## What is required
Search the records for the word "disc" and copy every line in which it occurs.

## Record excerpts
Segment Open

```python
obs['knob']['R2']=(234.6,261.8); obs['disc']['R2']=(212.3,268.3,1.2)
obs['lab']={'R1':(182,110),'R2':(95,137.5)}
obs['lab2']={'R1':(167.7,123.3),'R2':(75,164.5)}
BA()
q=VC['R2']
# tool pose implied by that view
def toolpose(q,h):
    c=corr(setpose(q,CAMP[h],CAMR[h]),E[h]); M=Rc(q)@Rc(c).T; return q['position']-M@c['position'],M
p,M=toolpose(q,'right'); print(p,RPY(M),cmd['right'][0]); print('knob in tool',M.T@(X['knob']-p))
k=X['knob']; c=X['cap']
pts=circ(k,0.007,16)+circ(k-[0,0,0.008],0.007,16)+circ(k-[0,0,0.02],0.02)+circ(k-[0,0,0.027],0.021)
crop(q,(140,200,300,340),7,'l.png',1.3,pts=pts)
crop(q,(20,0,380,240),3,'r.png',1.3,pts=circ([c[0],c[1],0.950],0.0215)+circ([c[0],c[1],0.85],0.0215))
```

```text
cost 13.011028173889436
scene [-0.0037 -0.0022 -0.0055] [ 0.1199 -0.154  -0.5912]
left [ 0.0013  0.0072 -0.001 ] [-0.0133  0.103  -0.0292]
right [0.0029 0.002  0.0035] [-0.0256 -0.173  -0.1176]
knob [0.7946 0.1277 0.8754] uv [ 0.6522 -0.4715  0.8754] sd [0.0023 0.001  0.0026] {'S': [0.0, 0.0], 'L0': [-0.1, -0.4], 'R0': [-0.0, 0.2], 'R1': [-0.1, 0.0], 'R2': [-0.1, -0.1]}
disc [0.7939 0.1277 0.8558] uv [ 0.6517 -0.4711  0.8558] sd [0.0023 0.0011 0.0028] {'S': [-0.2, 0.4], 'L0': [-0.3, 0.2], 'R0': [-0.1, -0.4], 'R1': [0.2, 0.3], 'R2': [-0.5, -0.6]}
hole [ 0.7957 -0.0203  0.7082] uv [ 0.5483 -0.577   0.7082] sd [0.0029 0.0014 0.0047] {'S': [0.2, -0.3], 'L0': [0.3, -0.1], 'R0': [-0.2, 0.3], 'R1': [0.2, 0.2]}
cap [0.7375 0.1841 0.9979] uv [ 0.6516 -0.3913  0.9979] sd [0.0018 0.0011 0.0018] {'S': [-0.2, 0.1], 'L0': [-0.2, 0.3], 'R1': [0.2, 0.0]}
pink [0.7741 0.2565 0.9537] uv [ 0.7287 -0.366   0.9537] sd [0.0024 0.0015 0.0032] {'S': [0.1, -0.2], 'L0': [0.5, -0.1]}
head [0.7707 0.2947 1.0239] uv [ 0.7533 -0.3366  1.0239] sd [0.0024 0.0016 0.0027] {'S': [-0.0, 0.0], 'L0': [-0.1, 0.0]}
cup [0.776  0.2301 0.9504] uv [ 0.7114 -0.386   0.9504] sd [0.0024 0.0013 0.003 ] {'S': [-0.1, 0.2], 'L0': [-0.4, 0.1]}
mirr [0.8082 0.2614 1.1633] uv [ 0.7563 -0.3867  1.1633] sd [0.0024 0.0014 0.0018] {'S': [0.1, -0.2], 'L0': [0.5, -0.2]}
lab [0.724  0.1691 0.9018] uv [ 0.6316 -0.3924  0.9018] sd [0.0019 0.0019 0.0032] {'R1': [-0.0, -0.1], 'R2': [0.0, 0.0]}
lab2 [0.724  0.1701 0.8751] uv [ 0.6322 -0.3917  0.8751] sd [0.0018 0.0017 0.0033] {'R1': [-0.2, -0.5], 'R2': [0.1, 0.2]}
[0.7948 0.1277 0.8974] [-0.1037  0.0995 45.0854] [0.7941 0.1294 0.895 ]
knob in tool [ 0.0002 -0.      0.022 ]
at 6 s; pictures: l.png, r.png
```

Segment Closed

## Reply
obs['knob']['R2']=(234.6,261.8); obs['disc']['R2']=(212.3,268.3,1.2)
disc [0.7939 0.1277 0.8558] uv [ 0.6517 -0.4711  0.8558] sd [0.0023 0.0011 0.0028] {'S': [-0.2, 0.4], 'L0': [-0.3, 0.2], 'R0': [-0.1, -0.4], 'R1': [0.2, 0.3], 'R2': [-0.5, -0.6]}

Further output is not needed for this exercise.